In my reading I recently came across the concept of the Data, Information, Knowledge, Wisdom (DIKW) hierarchy. While it is perhaps loosely defined, I see the concept as a helpful way to illustrate the progression from raw data to actionable information (requiring wisdom to handle it correctly). There are valid criticisms of this model, but it does reflect the goal of collecting and managing data - turning it into something that allows business users to make wise decisions.
So how do we get our business customers from data (which is available in quantities so big they are difficult to grasp) to knowledge and wisdom? Let's consider the illustration of buying a house.

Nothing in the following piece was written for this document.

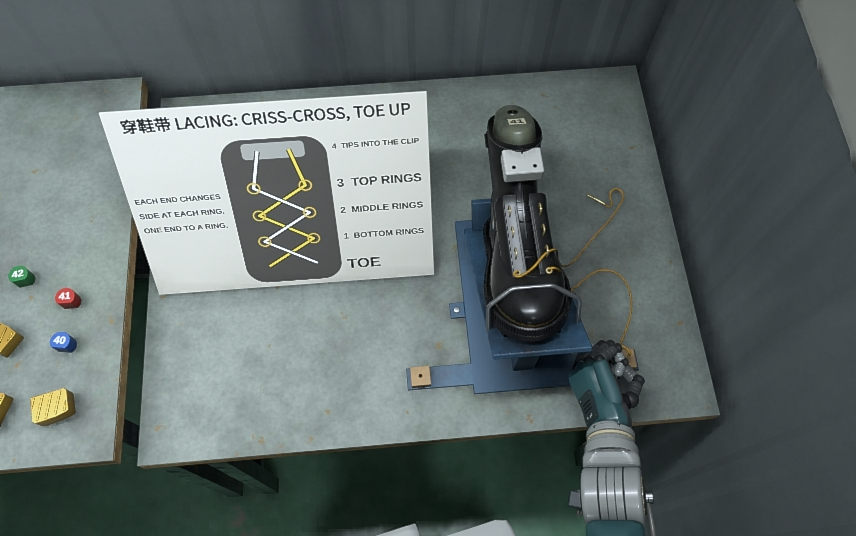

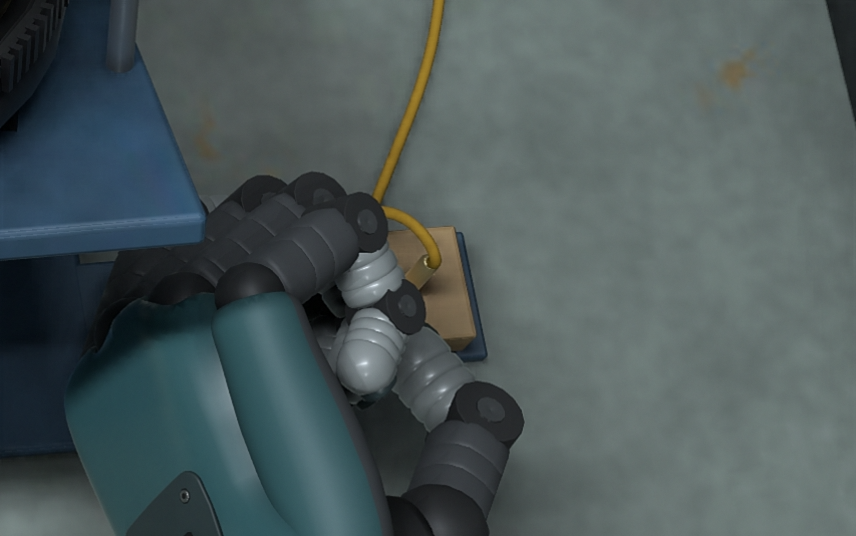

Home buyers in 2011 have more data at their fingertips than ever before. Home buying websites like Zillow provide prices of recently sold homes, homes for sale, and estimates of homes that are not for sale. Mortgage websites like Bankrate, Lending Tree, and many others supply daily quotes of mortgage rates of all varieties. There is even a large supply of information about buying a house: lists of do's and don'ts, ratings on realtors, personal experiences filled with suggestions and caveats.
With this glut of data and information, surely home buying must be far easier than it was before. Perhaps, but there are some new challenges to deal with as well. With all the readily accessible data and means for capturing it, there often comes an implicit assumption that more is better and will inevitably lead to increases in knowledge and wisdom. My experience with both home buying and data warehousing is that it is easy to overstate the connections between data and knowledge (or "business intelligence" in industry terms). In both cases, hard work is required to harness raw data, creating solid information that leads to better decisions.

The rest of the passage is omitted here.